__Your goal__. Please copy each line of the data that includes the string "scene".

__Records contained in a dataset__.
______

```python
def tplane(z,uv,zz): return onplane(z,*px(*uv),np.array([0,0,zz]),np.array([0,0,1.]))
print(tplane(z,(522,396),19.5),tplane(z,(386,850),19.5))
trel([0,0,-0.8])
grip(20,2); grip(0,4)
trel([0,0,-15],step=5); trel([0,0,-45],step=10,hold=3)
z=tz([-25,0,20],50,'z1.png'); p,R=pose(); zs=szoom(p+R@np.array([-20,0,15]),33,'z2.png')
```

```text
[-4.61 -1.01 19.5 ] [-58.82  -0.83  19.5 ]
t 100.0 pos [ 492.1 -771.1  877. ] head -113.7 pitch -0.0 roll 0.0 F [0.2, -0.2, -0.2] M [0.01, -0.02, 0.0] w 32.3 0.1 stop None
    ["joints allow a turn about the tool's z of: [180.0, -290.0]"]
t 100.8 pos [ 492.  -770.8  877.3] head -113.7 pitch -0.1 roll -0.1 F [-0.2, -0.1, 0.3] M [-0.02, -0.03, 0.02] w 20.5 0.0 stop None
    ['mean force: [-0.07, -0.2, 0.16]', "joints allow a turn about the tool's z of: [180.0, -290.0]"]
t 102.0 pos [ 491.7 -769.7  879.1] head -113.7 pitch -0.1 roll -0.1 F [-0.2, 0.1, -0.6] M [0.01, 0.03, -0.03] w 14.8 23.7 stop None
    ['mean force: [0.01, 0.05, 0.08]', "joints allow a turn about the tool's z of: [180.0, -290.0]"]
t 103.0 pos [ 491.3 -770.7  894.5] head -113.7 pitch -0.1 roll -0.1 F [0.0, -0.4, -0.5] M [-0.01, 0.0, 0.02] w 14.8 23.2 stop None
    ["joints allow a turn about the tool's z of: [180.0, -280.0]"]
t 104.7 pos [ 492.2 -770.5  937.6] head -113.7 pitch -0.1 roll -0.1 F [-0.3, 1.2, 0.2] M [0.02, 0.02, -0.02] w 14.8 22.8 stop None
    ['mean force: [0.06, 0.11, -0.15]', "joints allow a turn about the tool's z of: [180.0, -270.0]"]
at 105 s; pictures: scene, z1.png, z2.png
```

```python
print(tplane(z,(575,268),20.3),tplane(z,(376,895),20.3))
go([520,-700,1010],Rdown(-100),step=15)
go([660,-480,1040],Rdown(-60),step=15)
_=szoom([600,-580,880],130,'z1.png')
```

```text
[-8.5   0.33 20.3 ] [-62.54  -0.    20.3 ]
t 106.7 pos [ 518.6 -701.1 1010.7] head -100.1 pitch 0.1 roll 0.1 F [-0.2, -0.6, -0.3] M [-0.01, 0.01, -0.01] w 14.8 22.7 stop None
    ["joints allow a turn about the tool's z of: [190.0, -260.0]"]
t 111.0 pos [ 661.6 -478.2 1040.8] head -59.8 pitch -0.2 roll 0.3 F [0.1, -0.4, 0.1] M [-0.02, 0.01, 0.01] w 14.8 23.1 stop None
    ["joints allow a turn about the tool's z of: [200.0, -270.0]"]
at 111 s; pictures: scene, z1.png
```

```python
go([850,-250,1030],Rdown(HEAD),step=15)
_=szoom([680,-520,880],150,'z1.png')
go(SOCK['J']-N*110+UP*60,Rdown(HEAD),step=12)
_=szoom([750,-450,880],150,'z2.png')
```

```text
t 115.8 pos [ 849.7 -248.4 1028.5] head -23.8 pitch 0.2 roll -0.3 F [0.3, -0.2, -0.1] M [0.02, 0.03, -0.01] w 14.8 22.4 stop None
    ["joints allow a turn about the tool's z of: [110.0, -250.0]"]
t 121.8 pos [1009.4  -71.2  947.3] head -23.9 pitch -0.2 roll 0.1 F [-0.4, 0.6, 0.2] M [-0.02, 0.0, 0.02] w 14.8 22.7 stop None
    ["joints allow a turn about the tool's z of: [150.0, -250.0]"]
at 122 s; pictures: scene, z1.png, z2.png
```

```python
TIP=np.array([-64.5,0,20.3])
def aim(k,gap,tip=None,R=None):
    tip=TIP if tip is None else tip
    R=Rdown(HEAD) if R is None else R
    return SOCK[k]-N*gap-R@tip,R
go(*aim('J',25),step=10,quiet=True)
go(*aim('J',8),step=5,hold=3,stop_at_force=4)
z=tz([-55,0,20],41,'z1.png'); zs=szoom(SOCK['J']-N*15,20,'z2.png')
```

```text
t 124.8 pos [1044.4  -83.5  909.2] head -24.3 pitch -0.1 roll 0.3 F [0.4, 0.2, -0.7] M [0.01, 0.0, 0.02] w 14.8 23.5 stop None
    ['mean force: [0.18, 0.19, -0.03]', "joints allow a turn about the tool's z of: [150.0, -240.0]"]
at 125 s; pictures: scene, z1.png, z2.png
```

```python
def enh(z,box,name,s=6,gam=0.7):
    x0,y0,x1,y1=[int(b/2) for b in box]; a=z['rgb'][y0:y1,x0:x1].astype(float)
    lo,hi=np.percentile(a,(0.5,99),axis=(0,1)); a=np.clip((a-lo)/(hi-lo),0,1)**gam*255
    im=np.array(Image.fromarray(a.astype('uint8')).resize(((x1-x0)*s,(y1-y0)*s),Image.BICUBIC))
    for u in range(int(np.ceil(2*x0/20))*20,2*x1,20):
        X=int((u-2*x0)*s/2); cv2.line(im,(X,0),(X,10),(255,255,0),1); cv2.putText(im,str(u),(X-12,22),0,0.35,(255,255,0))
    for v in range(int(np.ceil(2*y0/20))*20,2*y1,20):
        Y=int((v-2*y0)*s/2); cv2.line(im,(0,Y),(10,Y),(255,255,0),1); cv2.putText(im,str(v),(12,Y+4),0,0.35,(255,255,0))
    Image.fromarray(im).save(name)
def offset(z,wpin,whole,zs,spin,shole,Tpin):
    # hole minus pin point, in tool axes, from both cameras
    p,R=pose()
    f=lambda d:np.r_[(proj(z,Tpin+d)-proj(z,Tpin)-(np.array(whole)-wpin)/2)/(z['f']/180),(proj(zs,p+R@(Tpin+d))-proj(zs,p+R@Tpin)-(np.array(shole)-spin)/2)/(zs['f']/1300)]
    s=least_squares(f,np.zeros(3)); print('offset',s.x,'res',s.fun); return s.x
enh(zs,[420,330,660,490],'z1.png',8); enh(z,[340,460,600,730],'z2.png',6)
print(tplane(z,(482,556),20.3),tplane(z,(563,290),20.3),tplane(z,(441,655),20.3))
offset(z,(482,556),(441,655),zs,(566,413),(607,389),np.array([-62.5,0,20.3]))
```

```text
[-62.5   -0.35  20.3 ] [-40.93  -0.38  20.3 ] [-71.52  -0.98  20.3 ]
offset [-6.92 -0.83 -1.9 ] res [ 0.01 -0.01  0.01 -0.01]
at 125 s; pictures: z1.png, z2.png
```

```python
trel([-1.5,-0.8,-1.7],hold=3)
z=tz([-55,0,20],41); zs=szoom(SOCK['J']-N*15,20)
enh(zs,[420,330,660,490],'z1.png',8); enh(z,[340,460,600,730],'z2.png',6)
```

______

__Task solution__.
at 105 s; pictures: scene, z1.png, z2.png
at 111 s; pictures: scene, z1.png
at 122 s; pictures: scene, z1.png, z2.png
at 125 s; pictures: scene, z1.png, z2.png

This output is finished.